Here is a breakdown of the payload

OptionDescription
0x08#OGF = Operation Group Field = Bluetooth Command Group = 0x08
0x0008#OCF = Operation Command Field = HCI_LE_Set_Advertising_Data = 0x0008
17Length. The hexadecimal 17 converts to 23 decimal which is the number of bytes that follow
02Length
01Flags data type value
06Flags data
03Length
03Complete list of 16-bit Service UUIDs data type value
aa16-bit Eddystone UUID
fe16-bit Eddystone UUID
0fLength. The hexadecimal 0f converts to 15 decimal which is the number of bytes that follow
16Service Data data type value
aa16-bit Eddystone UUID
fe16-bit Eddystone UUID
10Frame Type = URL
00TX Power (this should be calibrated)
02 changed to 03
URL Scheme (http:// = 0x02)(https:// = 0x03). See 2016-13-09 edit comments.
77‘w’ in hexadecimal
65‘e’ in hexadecimal
62‘b’ in hexadecimal
67‘g’ in hexadecimal
61‘a’ in hexadecimal
7a‘z’ in hexadecimal
65‘e’ in hexadecimal
72‘r’ in hexadecimal
08.org (.org = 0x08)
00
00
00
00
00
00
00
00

The command above broadcasts my blog’s URL https://webgazer.org.
If you want to advertize a different URL enter the URL of the link that you want to advertize in the link below.
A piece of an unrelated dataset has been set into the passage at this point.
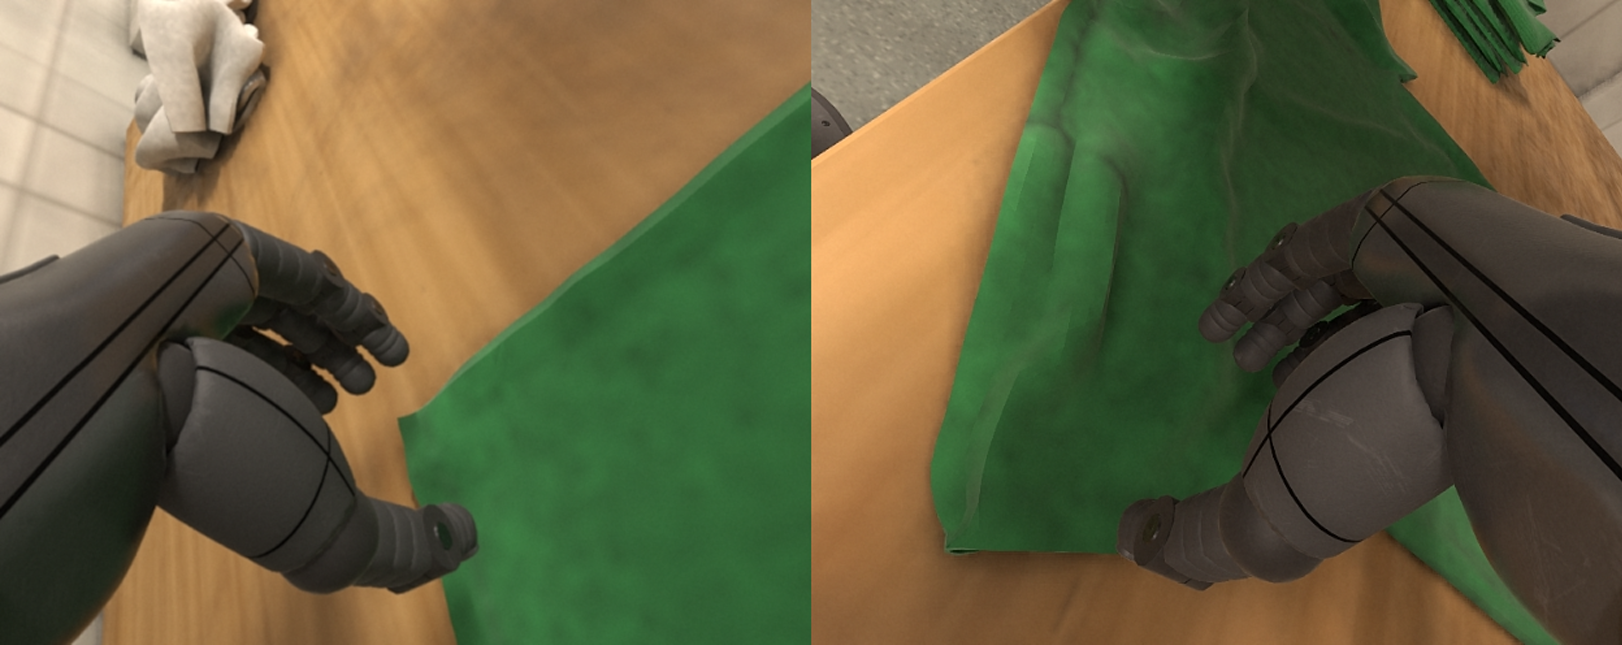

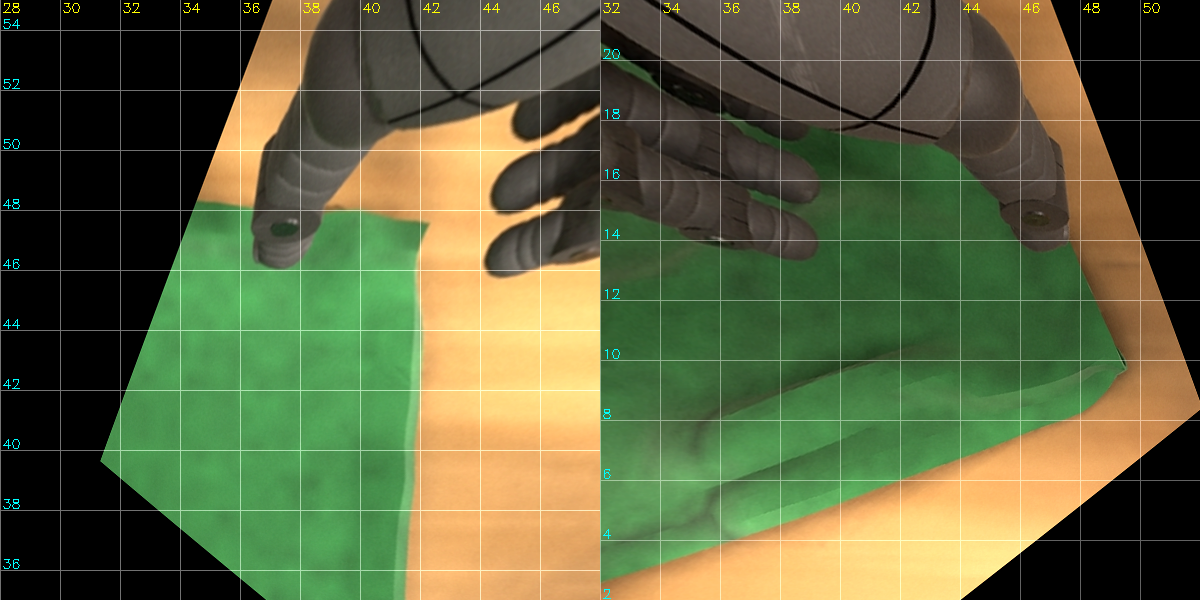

http://yencarnacion.github.io/eddystone-url-calculator/

To detect the Raspberry Pi beacon with an iPhone follow the steps in the video below which outlines how to enable Chrome’s Physical Web extension on iOS https://www.youtube.com/watch?v=gxPcPXSE_O0

On Android, your phone should detect the URL if you have Android 4.3.2 or higher with bluetooth turned on, location turned on, and Chrome location runtime permission turned on. Seehttps://support.google.com/chrome/answer/6239299?hl=en. However, I had to install the Physical Web App from https://play.google.com/store/apps/details?id=physical_web.org.physicalweb&hl=en to make it work.


Edited 2016-13-09

As pointed out in the comments, Google made a change so as to require https in order for chrome to detect the URL Beacon. So in order to fix a change was made in the URL Scheme from http:// = 0x02 to https:// = 0x03.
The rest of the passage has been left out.